Transplantation rescues rnaset2 mutant swimming behavior and survival. (A) Live tracking of larval swimming behavior reveals that transplanted rnaset2 mutants swim greater distances than nontransplanted controls. Kruskal–Wallis test with Dunn’s multiple comparisons. Three biological replicates, n = 52 to 60. (B) Representative traces of free-swimming behavior of zebrafish larvae. The green line represents slow movements (3.0 to 6.6 mm/s), red line represents fast movements (>6.6 mm/s). (C) Tracking of 4 wpf juvenile behavior reveals that transplantation restores rnaset2 swimming behavior to WT levels.
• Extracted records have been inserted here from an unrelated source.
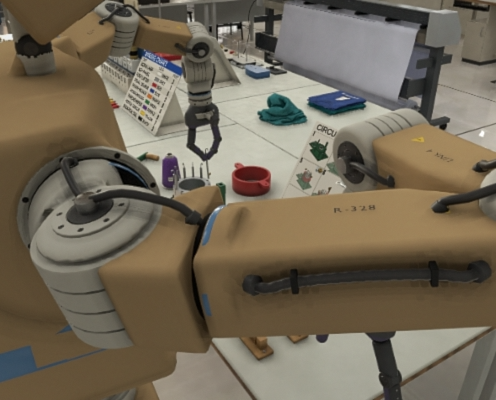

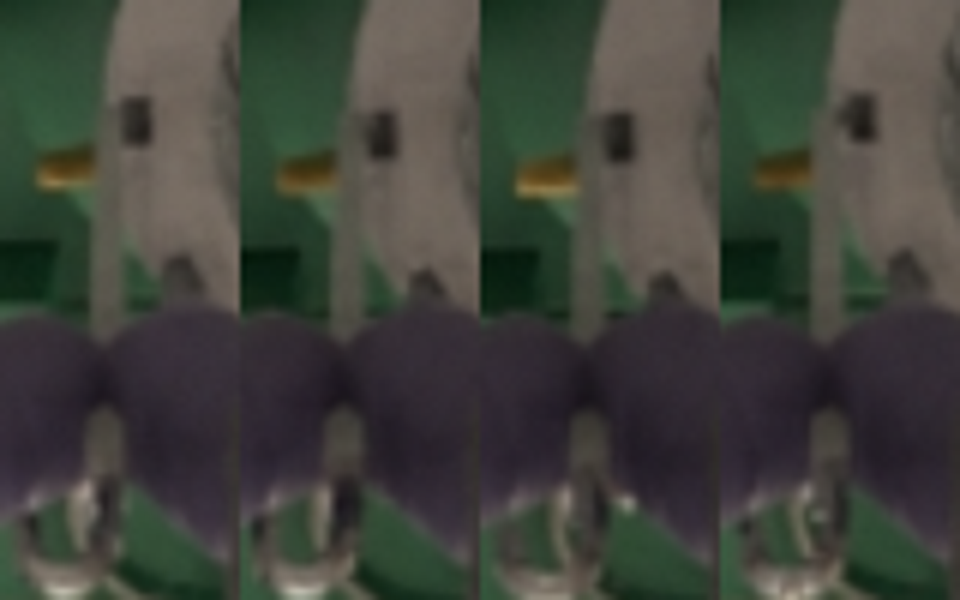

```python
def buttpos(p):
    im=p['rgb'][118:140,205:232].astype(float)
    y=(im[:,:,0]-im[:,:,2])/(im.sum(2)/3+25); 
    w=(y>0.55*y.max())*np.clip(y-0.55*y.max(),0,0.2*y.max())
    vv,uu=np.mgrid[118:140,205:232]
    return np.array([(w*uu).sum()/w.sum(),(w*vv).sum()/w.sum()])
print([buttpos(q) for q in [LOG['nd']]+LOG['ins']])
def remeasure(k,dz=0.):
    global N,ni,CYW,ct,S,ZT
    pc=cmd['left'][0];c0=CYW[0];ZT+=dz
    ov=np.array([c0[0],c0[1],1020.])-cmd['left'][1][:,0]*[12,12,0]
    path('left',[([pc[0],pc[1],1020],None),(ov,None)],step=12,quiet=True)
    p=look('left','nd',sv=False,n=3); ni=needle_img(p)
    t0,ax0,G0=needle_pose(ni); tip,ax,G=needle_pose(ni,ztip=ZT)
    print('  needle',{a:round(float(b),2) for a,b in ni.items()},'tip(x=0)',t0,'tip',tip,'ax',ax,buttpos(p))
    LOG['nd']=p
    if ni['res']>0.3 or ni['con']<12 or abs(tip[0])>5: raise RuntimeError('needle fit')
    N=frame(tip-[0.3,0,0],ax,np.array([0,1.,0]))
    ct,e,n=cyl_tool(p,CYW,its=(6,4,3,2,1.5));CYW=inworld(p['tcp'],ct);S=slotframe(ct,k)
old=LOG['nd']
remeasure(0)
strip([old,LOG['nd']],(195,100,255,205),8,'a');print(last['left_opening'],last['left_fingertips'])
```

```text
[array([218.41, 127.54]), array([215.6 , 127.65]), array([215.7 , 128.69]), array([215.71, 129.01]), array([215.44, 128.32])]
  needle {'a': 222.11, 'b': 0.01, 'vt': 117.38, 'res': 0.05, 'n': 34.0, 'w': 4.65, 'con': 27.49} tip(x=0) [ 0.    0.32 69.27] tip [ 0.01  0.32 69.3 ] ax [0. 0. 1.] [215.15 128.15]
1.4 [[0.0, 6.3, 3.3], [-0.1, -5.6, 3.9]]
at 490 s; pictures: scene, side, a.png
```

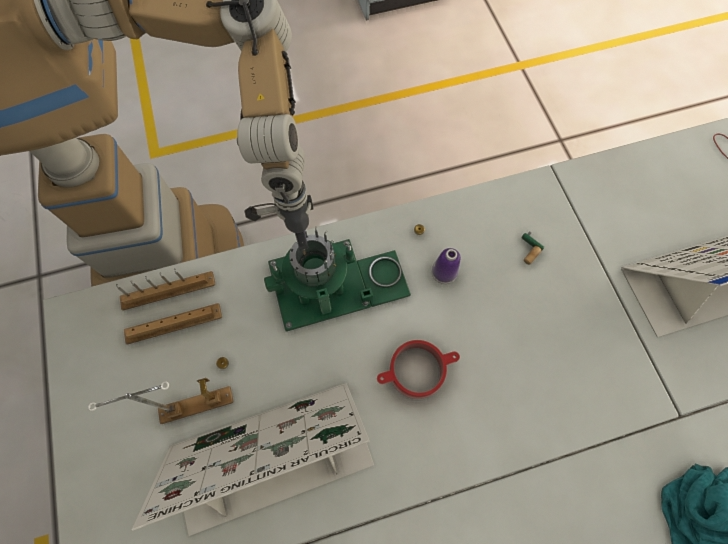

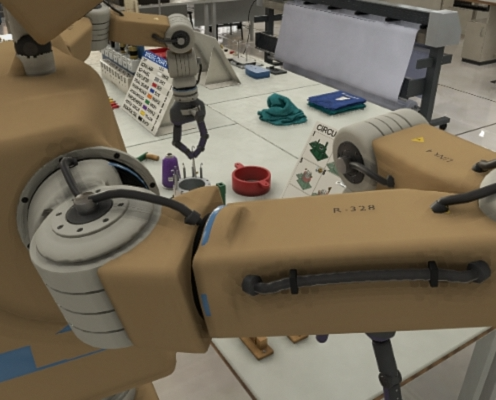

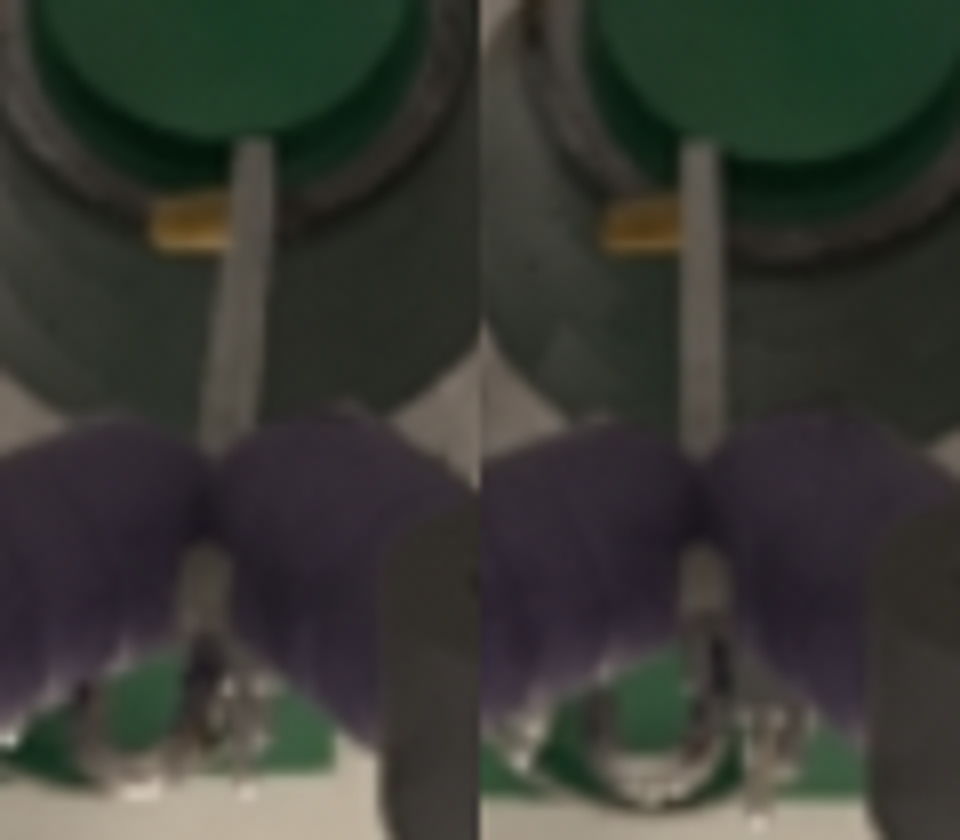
Kruskal–Wallis test with Dunn’s multiple comparisons, n = 11 to 31. (D) Swimming behavior was comparable between rnaset2 microglia-depleted transplanted animals that had persistent engraftment of transplanted cells and those which did not. Mann–Whitney U test, n = 12 to 19. (E and F) Percentage survival of transplanted rnaset2 mutants is greater than microglia-depleted sham controls at 4 wpf. Pairwise comparisons and corresponding P values shown in F, bold indicates significance. Log rank Mantel–Cox test with Bonferroni’s multiple comparison correction (Bonferroni-corrected threshold: P < 0.00833; family-wise significance threshold: P < 0.05). Three biological replicates, n = 60 to 86.